1865 - The Need to Establish State Forests


On the 25th of October 1865 the Surveyor-General, the Assistant Commissioner of Lands and Survey, and the Secretary for Mines submitted a report to both Houses of Parliament entitled "The Advisableness of Establishing State Forests."

Extracts from the Report are provided below.

"When acting as Commissioners appointed to enquire into applications for land under the 42nd section of the "Amending Land Act 1865,'' our attention was directed in many places to the rapid and unnecessary destruction of forests in the neighborhood of the gold fields ; and we have thought fit to recommend that some applications for blocks within the natural forests should not be entertained."

"We believe that much of the prosperity now so evident on the gold fields of Victoria, is due to the circumstance that claimholders and lessees of Crown lands have the opportunity of procuring timber from the indigenous forests at small cost. They require wood, both for underground operations and for engines; and it has been ascertained that any considerable increase in the price of timber would cause works to be abandoned as unprofitable, which now yield to the miner considerable sums over and above the cost of working.

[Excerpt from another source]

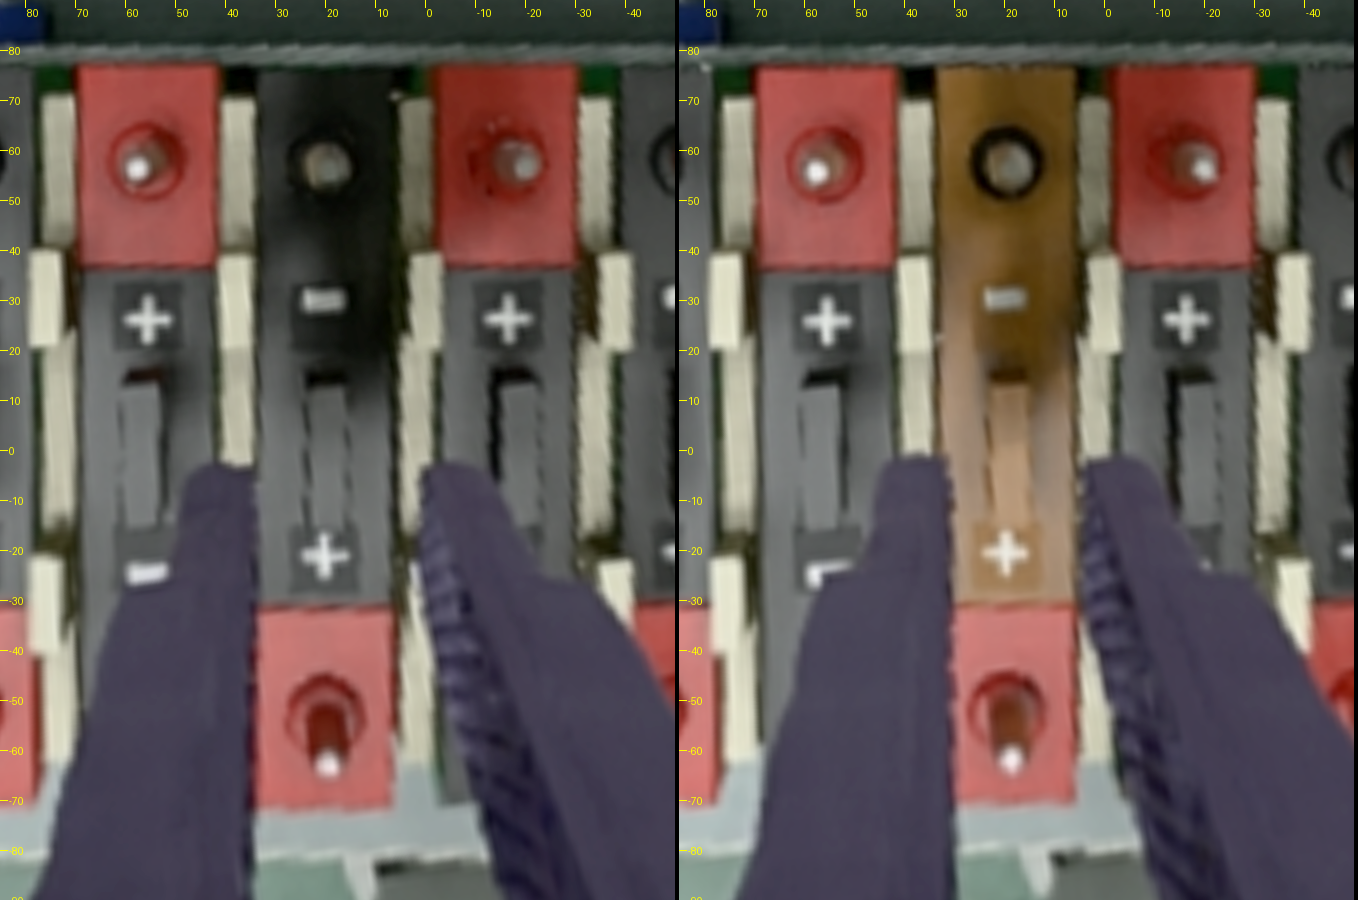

A great number of persons employ themselves in cutting timber for the mines. They fell the best, and destroy more than they use, consequently there is unnecessary waste."

"Here, where we employ about 85,000 miners in mines which, year by year, demand for their advantageous working large supplies of timber, it is right to endeavor to prevent waste. Now that the gold miner is becoming better acquainted with the mode of extracting gold from pyrites, it is probable that furnaces will be erected in all the parts of the colony where quartz reefs occur; and if there be not ready for his use good and abundant supplies of timber, his enterprise will be checked."

"We would suggest that you should proclaim, as early as practicable, an extension of the large forest reserve already made in the vicinity of Ballarat, so as to protect the forests on and north of the Dividing Range; and cause to be proclaimed near Sandhurst, Castlemaine, Ararat, Maryborough, Inglewood, Beechworth, and other centres of mining industry, similar large reserves."

"We would recommend further that some suitable large area should be selected south-west of Rokewood, with a view to the establishment of a large wood of indigenous and imported trees on the present treeless basaltic plains..."

"Perhaps the best course would be, to vest the reserves in trustees,....."

"The trustees would ........prepare and promulgate rules for the guidance of woodmen; and generally exercise immediate control over state forests and the expenditure of the funds derived from the sale of timber therein."